In the book world we tend to think of stories as a force for good. We imagine cosy bookshops and hot chocolate on rainy days. But they aren’t always.
I remember vividly learning that not all human cultures stigmatise mental illness. That means we aren’t born with images in our brains of knife-wielding madmen, crazy women in the attic and monsters raving wild on the moors. These ideas are learned through the stories we tell ourselves; stories that drive TV show plotlines, underpin pop song break-up tales and alliterate newspaper headlines.
I remember another moment; finally turning off ITV’s Downton Abbey in disgust at yet another character arc predicated on the unstable female stereotype. Many of these tired character tropes reached new heights in the Victorian era, an era equally obsessed and terrified by the pace of industrialisation and scientific discovery. In the popular gothic novels of the period, writers leaned into these tropes both to entertain and to try to make sense of what it meant to be human.

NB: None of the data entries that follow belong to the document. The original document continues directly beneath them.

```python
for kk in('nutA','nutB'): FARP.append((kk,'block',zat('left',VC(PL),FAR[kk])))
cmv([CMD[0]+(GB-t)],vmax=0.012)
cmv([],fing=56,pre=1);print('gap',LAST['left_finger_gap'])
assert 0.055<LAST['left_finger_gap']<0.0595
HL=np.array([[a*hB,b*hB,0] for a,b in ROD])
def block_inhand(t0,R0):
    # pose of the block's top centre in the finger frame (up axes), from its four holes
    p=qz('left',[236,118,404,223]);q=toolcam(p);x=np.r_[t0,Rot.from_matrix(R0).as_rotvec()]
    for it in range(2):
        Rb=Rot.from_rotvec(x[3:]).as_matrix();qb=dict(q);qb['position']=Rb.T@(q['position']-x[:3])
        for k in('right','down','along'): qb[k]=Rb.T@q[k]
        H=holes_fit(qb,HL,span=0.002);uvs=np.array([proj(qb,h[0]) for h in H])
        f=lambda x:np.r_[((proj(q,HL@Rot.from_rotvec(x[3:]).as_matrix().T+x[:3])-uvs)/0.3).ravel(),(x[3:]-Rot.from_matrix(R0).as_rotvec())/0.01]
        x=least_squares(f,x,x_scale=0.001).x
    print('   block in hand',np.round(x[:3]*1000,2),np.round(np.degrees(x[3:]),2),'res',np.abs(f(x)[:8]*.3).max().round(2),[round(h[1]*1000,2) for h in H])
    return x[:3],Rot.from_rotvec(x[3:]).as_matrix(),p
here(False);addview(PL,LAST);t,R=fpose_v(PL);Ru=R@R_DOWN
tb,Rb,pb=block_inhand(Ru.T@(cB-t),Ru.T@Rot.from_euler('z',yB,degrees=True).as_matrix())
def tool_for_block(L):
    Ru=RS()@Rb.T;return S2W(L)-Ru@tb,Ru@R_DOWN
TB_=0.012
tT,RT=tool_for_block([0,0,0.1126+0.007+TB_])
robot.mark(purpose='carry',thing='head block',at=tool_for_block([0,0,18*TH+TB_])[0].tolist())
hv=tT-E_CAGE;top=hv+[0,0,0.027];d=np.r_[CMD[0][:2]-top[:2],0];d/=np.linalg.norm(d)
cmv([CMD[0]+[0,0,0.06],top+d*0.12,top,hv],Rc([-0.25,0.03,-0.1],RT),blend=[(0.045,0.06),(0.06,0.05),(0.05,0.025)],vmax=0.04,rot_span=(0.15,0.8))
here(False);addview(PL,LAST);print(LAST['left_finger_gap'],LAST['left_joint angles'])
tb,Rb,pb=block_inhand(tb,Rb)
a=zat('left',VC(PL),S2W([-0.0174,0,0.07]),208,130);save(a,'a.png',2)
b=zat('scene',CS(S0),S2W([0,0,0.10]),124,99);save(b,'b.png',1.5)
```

What’s the problem with spine-tingling tales of ghostly women in white that thrill and titillate? Or horrifying yarns of desperate monsters that shock and revolt? The problem is that mental health difficulties are common, and though societal attitudes to diagnoses such as anxiety and depression have improved, stigmatising views of illnesses like schizophrenia or bipolar disorder remain stubbornly stuck in the Victorian times.